Rocky Mountain (56th Annual) and Cordilleran (100th Annual) Joint Meeting (May 3–5, 2004)

Paper No. 10
Presentation Time: 8:00 AM-5:00 PM

REORGANIZATION OR INITIATION OF THE SAN JACINTO FAULT ZONE AT 1 MA: EVIDENCE FROM SYNTECTONIC DEPOSITS IN THE SAN FELIPE HILLS, WESTERN SALTON TROUGH, CA


KIRBY, Stefan M., Dept. of Geology, Utah State Univ, Logan, UT 84322-4505, JANECKE, Susanne, Utah State Univ, Logan, UT 84322, DORSEY, Rebecca J., Geological Sciences, Univ of Oregon, 1272 University of Oregon, Eugene, OR 97403 and LAYMAN, Erik B., Layman Energy Associates, Inc, San Luis Obispo, CA 93405, smkirby@cc.usu.edu

The linkage between the Clark strand of the San Jacinto fault zone (SJFZ) and the North American/Pacific plate boundary is unclear. Within the San Felipe Hills region of the Salton Trough, Miocene-Quaternary sediments deposited during both extension and strike-slip tectonics are deformed by a complex series of folds and faults south-east of the termination of the surface trace of the Clark strand of the SFJZ. Mapping shows a change in fold trend from east-west in the San Felipe Hills to north-south in younger sediment near the southwestern margin of the Salton Sea, as well as numerous N-striking normal faults, NW-striking right lateral, E and NE-striking left lateral faults in the highly deformed zone.
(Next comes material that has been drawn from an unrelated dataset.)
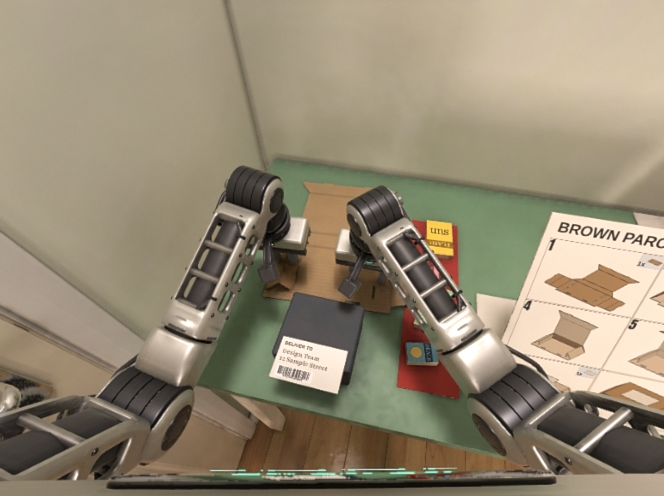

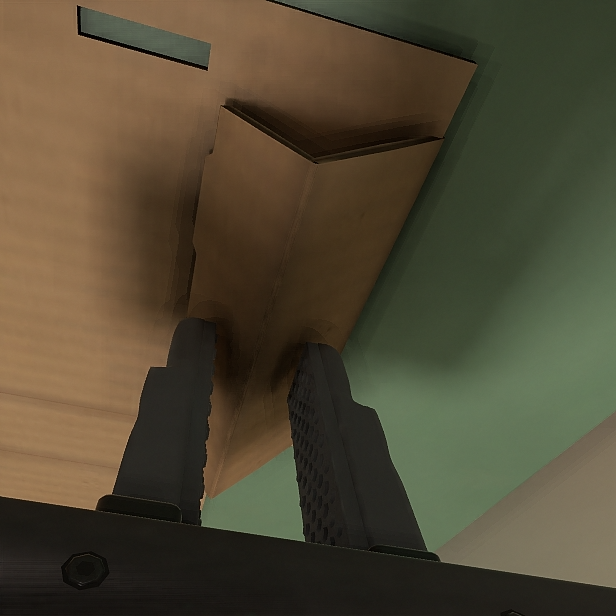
The change in fold orientation may be the result of a blind or submerged left-stepping strand of the SFJZ located along the southwestern margin of the Salton Sea. Reorganization or initiation of the SFJZ about 1 Ma is recorded by the deposition of the Ocotillo Formation and its finer equivalent, the Brawley Formation, over synrift sedimentary rocks in the San Felipe Hills. A regional disconformity at the base of the fluvial-deltaic Brawley Formation separates it from the underlying lacustrine Borrego Formation, and reflects a major drop in regional base level. This disconformity passes westward into an angular unconformity where the Brawley Formation interfingers with the Ocotillo Formation across the bedrock-cored east-trending San Felipe anticline. Gravity data define the subsurface extent of this anticline from Borrego Mountain east to the central San Felipe Hills. The Brawley Formation has been previously described as the lacustrine lateral equivalent of the coarser Ocotillo Formation (Dibblee, 1954; 1984). However, the Brawley Formation in the San Felipe Hills is approximately 60% fluvial and fluvial-deltaic. Paleocurrents from fluvial channels in the Brawley Formation show a northeast transport direction, at a high angle to earlier trends in the Diablo Formation. Fluvial distributary channel, flood plain, and crevasse-splay deposits dominate over lacustrine and eolian deposits. The angular unconformity and disconformity, a marked increase in locally derived sediment, the new dispersal patterns, and a shift to fluvial facies, imply that a new set of strike-slip faults began to affect the area prior to about 1 Ma.